Małysz stawia na Kubackiego?
Polak wygra Turniej Czterech Skoczni? Chętnych na triumf w TCS jest jednak sporo.
Piątek był dniem Kubackiego. Polak znowu latał tak jak latem. Skoczek z Szaflar wygrał pewnie dwie serie treningowe, a w kwalifikacjach zajął czwarte miejsce.
W jednym ze skoków treningowych odpalił prawdziwą petardę. Pofrunął na 142. metr. To wynik tylko o dwa metry gorszy od rekordu skoczni Domena Prevca.
– Mam nadzieję, że Dawid się rozpędza. Latem skakał bardzo dobrze. Potem było nieco słabiej, ale teraz znowu zaczyna wchodzić na bardzo wysoki poziom. W kwalifikacjach skoczył swoje i to w bardzo trudnych warunkach, choć może nie była to taka torpeda jak w pierwszej serii treningowej – cieszył się Małysz.

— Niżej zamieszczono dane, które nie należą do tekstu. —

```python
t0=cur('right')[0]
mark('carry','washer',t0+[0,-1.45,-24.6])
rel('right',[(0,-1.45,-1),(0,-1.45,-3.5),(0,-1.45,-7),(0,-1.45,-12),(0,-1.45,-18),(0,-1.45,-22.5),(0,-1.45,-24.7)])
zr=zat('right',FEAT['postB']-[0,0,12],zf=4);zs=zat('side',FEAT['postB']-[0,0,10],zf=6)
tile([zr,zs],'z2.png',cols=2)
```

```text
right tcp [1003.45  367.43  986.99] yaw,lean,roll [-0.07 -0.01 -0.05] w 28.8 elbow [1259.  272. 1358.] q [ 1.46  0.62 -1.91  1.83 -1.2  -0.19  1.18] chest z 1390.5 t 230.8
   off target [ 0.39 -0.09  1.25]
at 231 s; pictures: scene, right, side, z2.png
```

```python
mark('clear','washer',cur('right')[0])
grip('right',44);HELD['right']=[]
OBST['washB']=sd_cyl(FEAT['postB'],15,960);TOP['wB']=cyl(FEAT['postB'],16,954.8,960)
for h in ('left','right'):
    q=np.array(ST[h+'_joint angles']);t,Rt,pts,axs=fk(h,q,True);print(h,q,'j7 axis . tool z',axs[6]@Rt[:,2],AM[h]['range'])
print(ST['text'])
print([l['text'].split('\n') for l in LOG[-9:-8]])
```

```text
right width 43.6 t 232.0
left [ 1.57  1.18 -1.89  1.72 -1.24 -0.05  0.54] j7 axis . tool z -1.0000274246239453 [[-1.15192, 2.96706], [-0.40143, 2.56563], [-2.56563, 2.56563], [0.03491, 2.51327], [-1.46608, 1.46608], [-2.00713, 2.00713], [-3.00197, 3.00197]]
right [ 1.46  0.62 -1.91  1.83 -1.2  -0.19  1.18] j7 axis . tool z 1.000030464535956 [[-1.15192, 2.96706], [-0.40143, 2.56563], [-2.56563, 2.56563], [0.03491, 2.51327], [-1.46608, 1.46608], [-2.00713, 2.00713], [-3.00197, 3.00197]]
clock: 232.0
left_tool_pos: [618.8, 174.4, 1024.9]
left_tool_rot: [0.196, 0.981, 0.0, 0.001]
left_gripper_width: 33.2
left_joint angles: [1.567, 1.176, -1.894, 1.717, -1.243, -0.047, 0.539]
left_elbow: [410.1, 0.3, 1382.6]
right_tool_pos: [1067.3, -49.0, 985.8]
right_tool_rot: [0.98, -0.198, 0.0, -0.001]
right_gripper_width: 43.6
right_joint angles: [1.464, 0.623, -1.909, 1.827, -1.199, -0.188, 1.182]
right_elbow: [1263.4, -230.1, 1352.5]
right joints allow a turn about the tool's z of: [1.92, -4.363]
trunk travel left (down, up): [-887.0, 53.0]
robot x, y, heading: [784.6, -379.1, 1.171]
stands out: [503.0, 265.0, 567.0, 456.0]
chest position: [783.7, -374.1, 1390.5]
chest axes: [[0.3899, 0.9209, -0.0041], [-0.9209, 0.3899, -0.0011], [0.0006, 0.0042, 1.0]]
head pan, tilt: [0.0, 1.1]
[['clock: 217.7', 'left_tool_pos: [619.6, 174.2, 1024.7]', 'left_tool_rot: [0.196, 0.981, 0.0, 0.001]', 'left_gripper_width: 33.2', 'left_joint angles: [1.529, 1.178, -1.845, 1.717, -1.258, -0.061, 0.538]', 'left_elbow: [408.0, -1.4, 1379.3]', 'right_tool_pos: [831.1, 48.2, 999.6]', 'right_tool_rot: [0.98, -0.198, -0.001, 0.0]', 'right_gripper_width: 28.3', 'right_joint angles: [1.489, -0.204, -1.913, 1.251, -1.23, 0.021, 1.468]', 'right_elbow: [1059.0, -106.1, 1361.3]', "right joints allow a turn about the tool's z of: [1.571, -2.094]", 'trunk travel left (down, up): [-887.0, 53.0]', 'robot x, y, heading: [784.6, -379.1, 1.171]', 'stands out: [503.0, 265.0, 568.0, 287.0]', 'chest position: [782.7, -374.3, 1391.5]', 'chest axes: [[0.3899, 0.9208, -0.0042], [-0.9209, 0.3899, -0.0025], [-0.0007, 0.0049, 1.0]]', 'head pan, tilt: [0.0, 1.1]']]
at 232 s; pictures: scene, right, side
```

Zawody w Engelbergu są od lat ostatnim sprawdzianem formy przed Turniejem Czterech Skoczni. To tutaj testuje się ostatnie poprawki w sprzęcie.
Rekomendacja graczy i ekspertów: Fortuna
– Wiele ekip zrobiło już duży postęp pod tym względem. Ciężko będzie teraz wyciągnąć coś, czego ktoś nie ma. Każda drużyna powoli dąży do ideału. Tym razem nie chodzi tu tylko o Turniej Czterech Skoczni, ale przede wszystkim o igrzyska – powiedział Małysz.
Zapytany o to, w którym miejscu – jeżeli chodzi o sprzęt – są nasi skoczkowie, odparł: – W dobrym. Wszystko idzie zgodnie z planem.